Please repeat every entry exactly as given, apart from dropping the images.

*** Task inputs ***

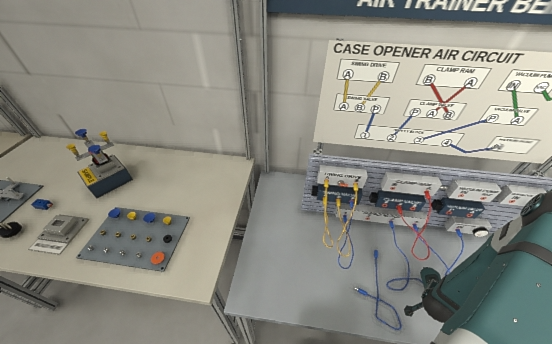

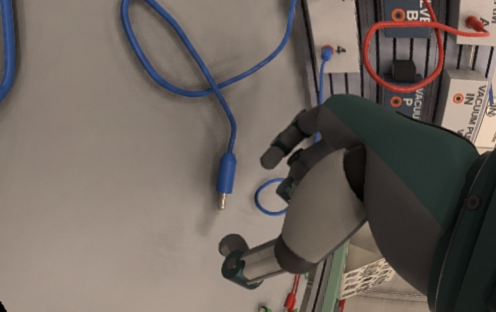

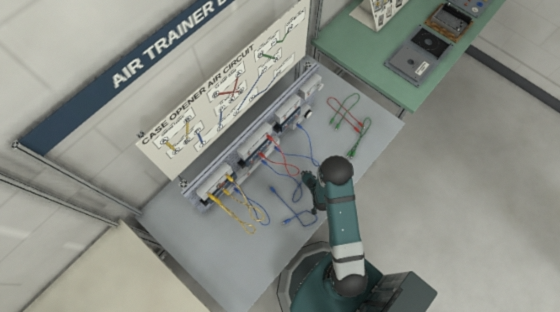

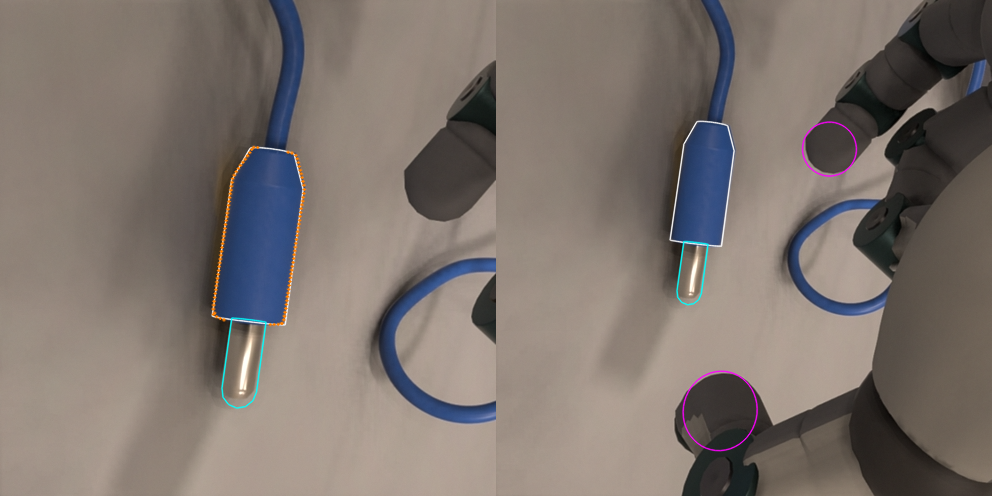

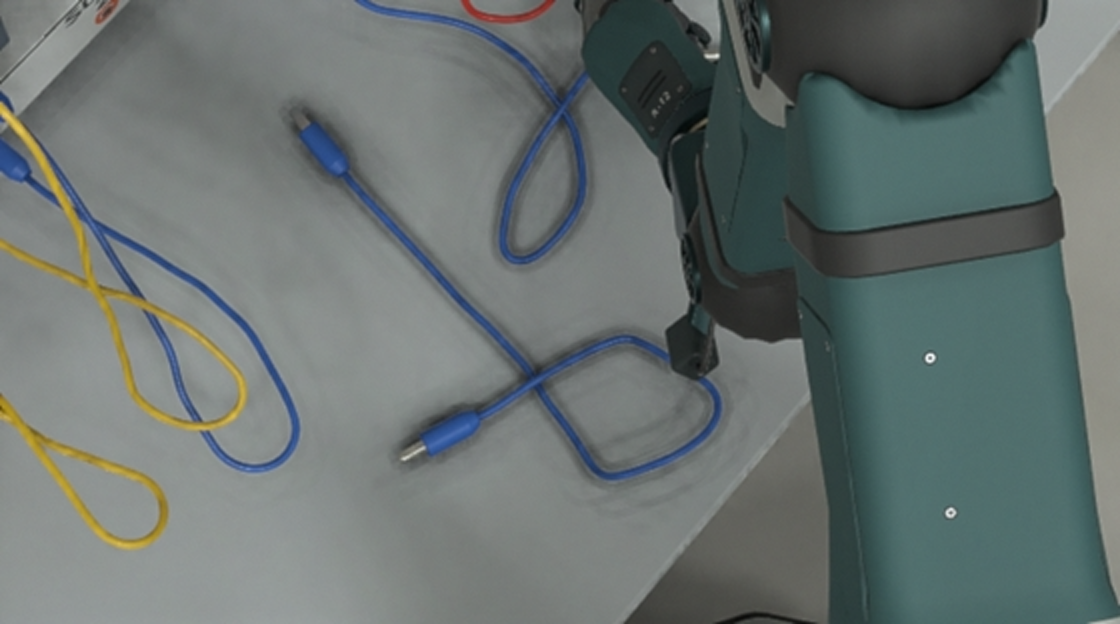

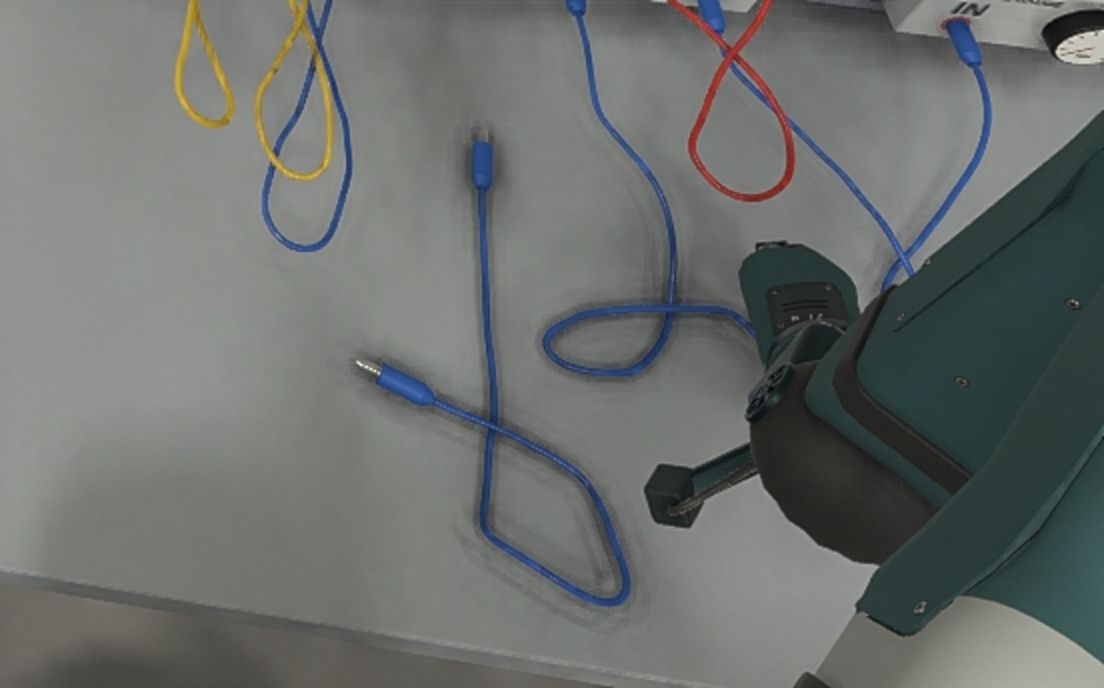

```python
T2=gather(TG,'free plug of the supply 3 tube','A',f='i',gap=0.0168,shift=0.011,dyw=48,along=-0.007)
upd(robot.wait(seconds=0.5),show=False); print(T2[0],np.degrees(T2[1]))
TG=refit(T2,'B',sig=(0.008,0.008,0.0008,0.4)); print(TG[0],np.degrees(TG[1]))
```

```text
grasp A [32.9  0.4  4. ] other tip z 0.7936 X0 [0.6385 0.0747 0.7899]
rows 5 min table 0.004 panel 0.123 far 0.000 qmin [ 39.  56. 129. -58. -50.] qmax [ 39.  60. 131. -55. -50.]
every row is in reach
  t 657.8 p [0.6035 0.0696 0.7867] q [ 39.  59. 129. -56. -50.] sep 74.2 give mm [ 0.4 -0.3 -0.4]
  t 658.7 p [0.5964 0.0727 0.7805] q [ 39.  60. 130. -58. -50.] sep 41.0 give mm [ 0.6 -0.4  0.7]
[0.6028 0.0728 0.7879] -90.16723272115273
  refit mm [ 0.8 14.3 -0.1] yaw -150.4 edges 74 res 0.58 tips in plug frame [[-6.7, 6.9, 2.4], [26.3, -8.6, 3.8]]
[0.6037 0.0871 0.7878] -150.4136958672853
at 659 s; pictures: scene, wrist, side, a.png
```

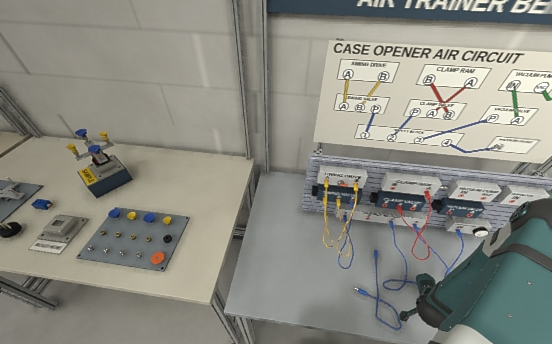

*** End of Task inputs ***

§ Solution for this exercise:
```python
T2=gather(TG,'free plug of the supply 3 tube','A',f='i',gap=0.0168,shift=0.011,dyw=48,along=-0.007)
upd(robot.wait(seconds=0.5),show=False); print(T2[0],np.degrees(T2[1]))
TG=refit(T2,'B',sig=(0.008,0.008,0.0008,0.4)); print(TG[0],np.degrees(TG[1]))
```

```text
grasp A [32.9  0.4  4. ] other tip z 0.7936 X0 [0.6385 0.0747 0.7899]
rows 5 min table 0.004 panel 0.123 far 0.000 qmin [ 39.  56. 129. -58. -50.] qmax [ 39.  60. 131. -55. -50.]
every row is in reach
  t 657.8 p [0.6035 0.0696 0.7867] q [ 39.  59. 129. -56. -50.] sep 74.2 give mm [ 0.4 -0.3 -0.4]
  t 658.7 p [0.5964 0.0727 0.7805] q [ 39.  60. 130. -58. -50.] sep 41.0 give mm [ 0.6 -0.4  0.7]
[0.6028 0.0728 0.7879] -90.16723272115273
  refit mm [ 0.8 14.3 -0.1] yaw -150.4 edges 74 res 0.58 tips in plug frame [[-6.7, 6.9, 2.4], [26.3, -8.6, 3.8]]
[0.6037 0.0871 0.7878] -150.4136958672853
at 659 s; pictures: scene, wrist, side, a.png
```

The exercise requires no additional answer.